27 March 2010

She's set free...

Nokuphiwa passed away on Tuesday. She was so young, so clever, so in love with school and her family, so inspiring, so filled with compassion. She was so many things; the only one that mattered in the end was that she was so sick.

Its 6:30 am on Saturday and instead of serenely swimming amid my sheets I find myself wide awake. Sitting here thinking pointless questions that always begin with the futile ‘what if?’

Senseless and unrealistic they invade my thoughts.
What if I had gone to visit Nokuphiwa the Monday we returned or the Tuesday after I worked?
What if I had insisted on her getting more medicine or more oxygen?
What if while biding her time she was scared?
What if she was lonely?
What if I decided not to go for a run and instead went to comfort her?
Even though it was only two days I know that I comforted her while I was able. I eased her tension and fears, made her forget about her unhealthy body and provided her with friendship.

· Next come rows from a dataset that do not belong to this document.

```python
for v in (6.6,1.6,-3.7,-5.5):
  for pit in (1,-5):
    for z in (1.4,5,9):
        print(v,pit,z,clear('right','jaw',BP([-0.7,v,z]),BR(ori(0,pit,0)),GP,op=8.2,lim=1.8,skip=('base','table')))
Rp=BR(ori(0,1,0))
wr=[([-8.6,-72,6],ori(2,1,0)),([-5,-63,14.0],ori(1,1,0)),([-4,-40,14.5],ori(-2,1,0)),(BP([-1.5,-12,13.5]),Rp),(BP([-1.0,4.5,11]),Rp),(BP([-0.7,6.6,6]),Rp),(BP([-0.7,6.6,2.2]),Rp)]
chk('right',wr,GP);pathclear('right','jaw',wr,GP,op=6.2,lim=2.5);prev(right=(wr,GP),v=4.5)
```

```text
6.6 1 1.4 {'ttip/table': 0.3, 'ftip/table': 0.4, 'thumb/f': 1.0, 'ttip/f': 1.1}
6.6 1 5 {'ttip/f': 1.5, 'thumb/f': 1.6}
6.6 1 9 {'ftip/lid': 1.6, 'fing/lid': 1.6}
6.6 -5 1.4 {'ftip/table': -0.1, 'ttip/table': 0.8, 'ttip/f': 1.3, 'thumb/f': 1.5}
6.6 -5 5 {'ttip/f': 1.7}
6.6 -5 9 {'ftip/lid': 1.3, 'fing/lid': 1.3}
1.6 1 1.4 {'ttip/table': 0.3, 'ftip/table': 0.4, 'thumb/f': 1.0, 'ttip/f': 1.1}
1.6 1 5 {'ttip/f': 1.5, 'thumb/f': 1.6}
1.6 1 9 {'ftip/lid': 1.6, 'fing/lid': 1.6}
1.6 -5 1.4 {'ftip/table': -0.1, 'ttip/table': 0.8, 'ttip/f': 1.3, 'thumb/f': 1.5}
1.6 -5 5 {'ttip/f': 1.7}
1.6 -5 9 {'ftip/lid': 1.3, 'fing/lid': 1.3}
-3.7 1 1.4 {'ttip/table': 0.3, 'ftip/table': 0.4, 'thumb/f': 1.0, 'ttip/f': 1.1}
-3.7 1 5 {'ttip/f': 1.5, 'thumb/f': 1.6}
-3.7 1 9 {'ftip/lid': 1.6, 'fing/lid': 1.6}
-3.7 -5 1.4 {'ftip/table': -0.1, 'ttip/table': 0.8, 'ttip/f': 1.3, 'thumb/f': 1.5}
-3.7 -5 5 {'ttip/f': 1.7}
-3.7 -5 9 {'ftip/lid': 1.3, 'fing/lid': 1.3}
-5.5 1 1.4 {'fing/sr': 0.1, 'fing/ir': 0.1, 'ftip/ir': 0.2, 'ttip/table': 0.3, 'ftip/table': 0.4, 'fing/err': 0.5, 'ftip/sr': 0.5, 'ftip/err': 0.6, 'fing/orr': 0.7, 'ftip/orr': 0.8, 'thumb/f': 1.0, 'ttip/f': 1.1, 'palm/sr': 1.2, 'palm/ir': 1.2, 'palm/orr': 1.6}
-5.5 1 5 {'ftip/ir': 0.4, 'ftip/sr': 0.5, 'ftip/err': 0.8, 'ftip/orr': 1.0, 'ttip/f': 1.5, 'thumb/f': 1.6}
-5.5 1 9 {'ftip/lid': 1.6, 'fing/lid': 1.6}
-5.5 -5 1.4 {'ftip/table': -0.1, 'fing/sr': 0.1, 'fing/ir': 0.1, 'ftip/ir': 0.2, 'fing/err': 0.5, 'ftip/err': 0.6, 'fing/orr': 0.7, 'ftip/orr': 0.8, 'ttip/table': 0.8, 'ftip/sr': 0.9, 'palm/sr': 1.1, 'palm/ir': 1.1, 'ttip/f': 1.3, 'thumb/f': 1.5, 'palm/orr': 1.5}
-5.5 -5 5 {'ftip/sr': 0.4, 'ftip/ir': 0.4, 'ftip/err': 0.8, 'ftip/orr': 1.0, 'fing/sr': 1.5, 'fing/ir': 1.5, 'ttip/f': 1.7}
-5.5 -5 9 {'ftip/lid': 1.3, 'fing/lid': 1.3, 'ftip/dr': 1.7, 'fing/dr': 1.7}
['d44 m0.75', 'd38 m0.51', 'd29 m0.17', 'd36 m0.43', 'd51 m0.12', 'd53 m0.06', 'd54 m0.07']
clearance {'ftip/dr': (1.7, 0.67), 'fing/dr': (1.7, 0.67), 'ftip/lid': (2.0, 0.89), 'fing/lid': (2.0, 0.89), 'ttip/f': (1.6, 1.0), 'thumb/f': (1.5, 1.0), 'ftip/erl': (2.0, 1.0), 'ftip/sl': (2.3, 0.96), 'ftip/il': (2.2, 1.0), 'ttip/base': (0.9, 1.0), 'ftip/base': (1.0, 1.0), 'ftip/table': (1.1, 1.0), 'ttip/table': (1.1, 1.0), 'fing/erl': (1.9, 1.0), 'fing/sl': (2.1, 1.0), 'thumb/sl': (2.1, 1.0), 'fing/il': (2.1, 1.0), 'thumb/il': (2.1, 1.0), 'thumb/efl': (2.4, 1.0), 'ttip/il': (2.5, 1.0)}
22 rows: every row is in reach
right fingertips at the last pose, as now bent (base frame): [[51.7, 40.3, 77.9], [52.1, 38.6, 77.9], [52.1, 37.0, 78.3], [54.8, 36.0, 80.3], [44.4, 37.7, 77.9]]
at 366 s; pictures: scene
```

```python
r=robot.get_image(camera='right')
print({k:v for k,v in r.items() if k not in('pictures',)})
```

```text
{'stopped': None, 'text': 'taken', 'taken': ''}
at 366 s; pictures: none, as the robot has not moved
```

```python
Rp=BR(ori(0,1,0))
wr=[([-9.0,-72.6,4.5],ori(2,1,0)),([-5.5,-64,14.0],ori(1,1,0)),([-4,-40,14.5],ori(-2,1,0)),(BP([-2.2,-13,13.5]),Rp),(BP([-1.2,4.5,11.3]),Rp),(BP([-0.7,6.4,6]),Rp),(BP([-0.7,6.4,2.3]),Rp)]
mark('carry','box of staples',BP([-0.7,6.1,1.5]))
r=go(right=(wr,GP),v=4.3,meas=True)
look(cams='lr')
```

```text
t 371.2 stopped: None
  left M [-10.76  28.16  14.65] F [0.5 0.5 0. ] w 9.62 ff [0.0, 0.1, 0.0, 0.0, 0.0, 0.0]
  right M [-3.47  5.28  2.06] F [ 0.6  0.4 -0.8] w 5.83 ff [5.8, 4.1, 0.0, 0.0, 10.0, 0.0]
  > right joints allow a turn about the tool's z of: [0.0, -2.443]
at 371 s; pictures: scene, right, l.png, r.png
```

But deep down, somewhere in the midst of my own healthy organs is a space I did not even know existed. It is the place where my tears get choked back and where my heart is so constricted it skips a beat. This is the place that feels the weight of sadness as though it was tangible. This is the place I ache.

I ache for Nokuphiwa, Kim, Tangiwe, Mandelinkosi and Lindiwe who have already lost their lives. I ache for all my patients who are still struggling, for those who I have yet to meet and for the families and friends whose lives get turned upside down. I ache for the hurt and sadness that assaults the patients that I see every day. These patients who have become my friends.

I ache for the small children who sat beside me at Nokuphiwas memorial service Friday. Their faces so strewn with tears and their bodies so full of despair that it seeped out of them. As I sat in her school yard, in one of her school chairs and watched her teachers, classmates, friends and family speak I couldn’t help but feel privileged to have known her.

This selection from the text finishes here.